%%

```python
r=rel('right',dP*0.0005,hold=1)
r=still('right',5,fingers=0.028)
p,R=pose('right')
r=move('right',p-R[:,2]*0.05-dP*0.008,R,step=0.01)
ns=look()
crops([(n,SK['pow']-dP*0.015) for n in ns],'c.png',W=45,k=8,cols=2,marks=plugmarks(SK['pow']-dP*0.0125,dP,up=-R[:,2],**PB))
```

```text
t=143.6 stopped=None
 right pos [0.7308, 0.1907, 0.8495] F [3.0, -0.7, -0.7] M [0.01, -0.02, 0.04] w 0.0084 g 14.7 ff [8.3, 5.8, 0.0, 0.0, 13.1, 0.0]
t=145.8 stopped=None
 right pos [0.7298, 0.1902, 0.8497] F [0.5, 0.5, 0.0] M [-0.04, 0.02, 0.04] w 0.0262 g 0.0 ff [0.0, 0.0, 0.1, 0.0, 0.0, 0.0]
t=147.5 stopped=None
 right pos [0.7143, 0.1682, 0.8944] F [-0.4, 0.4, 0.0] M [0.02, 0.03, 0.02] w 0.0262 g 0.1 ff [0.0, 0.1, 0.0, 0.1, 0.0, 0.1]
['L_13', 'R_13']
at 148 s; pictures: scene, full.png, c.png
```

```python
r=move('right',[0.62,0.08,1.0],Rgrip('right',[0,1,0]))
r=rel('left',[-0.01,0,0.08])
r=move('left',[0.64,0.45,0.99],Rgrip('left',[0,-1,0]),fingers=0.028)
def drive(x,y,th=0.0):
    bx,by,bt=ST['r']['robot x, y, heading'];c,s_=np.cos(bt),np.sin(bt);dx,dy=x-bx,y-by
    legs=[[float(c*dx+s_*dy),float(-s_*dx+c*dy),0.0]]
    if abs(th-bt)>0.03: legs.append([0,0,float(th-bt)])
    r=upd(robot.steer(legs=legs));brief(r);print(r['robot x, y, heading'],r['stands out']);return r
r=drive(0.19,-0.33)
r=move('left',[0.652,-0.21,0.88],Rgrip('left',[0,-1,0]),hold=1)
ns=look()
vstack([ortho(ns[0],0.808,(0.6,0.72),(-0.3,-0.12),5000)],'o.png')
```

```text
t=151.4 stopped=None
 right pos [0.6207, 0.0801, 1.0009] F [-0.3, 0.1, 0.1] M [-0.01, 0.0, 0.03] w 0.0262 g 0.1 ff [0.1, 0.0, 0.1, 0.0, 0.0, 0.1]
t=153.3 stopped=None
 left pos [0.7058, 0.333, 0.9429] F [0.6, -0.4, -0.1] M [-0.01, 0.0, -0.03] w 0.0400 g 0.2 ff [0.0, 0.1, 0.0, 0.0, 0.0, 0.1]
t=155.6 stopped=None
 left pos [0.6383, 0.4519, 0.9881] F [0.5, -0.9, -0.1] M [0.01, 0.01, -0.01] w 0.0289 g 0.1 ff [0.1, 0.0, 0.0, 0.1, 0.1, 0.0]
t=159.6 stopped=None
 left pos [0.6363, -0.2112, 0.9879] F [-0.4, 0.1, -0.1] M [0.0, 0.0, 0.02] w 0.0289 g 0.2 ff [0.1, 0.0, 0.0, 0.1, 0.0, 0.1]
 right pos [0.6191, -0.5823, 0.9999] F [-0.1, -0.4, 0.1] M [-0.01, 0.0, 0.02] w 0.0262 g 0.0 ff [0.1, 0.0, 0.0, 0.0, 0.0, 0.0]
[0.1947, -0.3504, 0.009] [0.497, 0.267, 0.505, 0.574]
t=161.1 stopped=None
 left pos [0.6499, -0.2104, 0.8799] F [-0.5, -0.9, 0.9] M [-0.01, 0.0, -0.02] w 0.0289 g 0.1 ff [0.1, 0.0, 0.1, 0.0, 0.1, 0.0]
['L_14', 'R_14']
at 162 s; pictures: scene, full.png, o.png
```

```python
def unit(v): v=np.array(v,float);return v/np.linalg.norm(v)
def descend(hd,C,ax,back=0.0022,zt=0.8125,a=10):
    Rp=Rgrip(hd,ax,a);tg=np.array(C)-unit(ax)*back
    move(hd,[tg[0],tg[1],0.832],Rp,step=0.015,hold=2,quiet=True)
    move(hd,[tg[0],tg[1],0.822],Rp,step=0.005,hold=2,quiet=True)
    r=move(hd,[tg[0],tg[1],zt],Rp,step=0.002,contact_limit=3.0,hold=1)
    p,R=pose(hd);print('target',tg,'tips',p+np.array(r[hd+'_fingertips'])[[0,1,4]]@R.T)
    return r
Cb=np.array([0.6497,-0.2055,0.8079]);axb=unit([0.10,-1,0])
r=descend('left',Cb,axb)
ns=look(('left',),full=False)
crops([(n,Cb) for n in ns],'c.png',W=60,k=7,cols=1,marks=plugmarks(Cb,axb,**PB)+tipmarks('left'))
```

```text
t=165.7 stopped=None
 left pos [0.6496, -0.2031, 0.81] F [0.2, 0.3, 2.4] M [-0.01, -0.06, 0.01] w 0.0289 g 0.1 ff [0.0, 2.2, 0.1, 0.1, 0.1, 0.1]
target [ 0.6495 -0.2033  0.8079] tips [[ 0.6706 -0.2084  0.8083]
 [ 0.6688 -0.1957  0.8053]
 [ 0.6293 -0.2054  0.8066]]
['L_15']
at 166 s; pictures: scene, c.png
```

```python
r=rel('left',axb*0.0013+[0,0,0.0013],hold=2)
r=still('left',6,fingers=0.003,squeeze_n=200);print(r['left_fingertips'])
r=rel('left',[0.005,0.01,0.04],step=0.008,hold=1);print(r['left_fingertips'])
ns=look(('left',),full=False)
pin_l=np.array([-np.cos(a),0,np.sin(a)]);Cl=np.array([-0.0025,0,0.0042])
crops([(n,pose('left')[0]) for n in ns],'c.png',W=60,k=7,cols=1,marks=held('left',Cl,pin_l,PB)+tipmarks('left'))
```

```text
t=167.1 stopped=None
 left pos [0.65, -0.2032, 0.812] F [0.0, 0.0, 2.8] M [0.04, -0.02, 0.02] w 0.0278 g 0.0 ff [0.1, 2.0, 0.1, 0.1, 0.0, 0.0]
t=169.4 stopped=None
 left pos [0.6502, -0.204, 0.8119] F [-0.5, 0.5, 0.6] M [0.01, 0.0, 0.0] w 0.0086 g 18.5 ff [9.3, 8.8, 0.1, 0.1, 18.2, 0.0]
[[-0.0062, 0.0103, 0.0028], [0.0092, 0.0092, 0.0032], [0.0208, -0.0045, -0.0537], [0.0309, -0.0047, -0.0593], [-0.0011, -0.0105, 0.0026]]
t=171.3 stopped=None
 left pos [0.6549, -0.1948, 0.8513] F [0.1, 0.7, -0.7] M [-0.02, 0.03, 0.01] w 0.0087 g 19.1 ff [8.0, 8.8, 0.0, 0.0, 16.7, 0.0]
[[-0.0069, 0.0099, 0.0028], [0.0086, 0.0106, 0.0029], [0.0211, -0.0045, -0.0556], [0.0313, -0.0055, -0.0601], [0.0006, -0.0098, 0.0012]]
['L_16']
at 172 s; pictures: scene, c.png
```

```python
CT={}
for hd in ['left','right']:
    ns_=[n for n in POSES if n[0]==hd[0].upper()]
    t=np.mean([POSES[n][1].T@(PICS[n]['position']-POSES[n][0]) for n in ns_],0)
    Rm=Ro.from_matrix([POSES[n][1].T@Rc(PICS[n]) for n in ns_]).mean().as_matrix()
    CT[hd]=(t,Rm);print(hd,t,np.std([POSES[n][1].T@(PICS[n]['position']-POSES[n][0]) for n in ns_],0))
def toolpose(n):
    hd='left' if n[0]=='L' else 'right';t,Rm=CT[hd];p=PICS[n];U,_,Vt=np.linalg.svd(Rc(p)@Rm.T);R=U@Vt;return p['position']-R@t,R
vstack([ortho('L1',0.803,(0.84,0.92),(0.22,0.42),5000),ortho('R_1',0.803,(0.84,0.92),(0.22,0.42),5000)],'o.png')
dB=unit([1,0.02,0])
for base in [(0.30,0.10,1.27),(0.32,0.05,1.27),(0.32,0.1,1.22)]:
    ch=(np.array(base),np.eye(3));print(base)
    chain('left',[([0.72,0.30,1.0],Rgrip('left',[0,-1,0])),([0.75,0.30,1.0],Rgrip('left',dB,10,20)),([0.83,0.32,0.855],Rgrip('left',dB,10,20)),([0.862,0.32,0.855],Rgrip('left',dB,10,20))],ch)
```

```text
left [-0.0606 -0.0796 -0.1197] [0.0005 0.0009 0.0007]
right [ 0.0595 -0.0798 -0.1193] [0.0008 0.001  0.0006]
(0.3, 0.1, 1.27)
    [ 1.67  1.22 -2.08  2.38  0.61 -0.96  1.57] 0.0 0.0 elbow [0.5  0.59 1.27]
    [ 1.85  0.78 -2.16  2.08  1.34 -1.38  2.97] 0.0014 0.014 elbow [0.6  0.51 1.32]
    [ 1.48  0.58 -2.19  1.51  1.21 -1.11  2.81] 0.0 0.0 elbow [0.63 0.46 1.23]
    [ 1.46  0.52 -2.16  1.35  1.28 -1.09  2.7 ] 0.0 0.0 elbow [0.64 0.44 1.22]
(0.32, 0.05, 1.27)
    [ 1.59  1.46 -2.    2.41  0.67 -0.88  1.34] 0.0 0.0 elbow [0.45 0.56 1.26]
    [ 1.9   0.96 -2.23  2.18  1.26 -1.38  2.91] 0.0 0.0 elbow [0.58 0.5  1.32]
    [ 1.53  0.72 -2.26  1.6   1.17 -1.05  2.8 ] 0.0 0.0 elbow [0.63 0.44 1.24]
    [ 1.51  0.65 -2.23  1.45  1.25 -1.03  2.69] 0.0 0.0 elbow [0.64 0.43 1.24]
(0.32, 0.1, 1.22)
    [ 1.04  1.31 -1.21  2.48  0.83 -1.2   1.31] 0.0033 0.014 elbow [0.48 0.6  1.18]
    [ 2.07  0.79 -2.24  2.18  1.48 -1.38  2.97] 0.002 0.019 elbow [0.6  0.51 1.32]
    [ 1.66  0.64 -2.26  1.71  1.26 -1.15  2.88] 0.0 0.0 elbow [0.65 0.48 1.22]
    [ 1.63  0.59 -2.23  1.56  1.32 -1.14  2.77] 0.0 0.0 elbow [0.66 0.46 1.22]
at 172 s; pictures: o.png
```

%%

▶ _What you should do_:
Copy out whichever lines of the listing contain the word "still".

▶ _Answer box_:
r=still('right',5,fingers=0.028)
r=still('left',6,fingers=0.003,squeeze_n=200);print(r['left_fingertips'])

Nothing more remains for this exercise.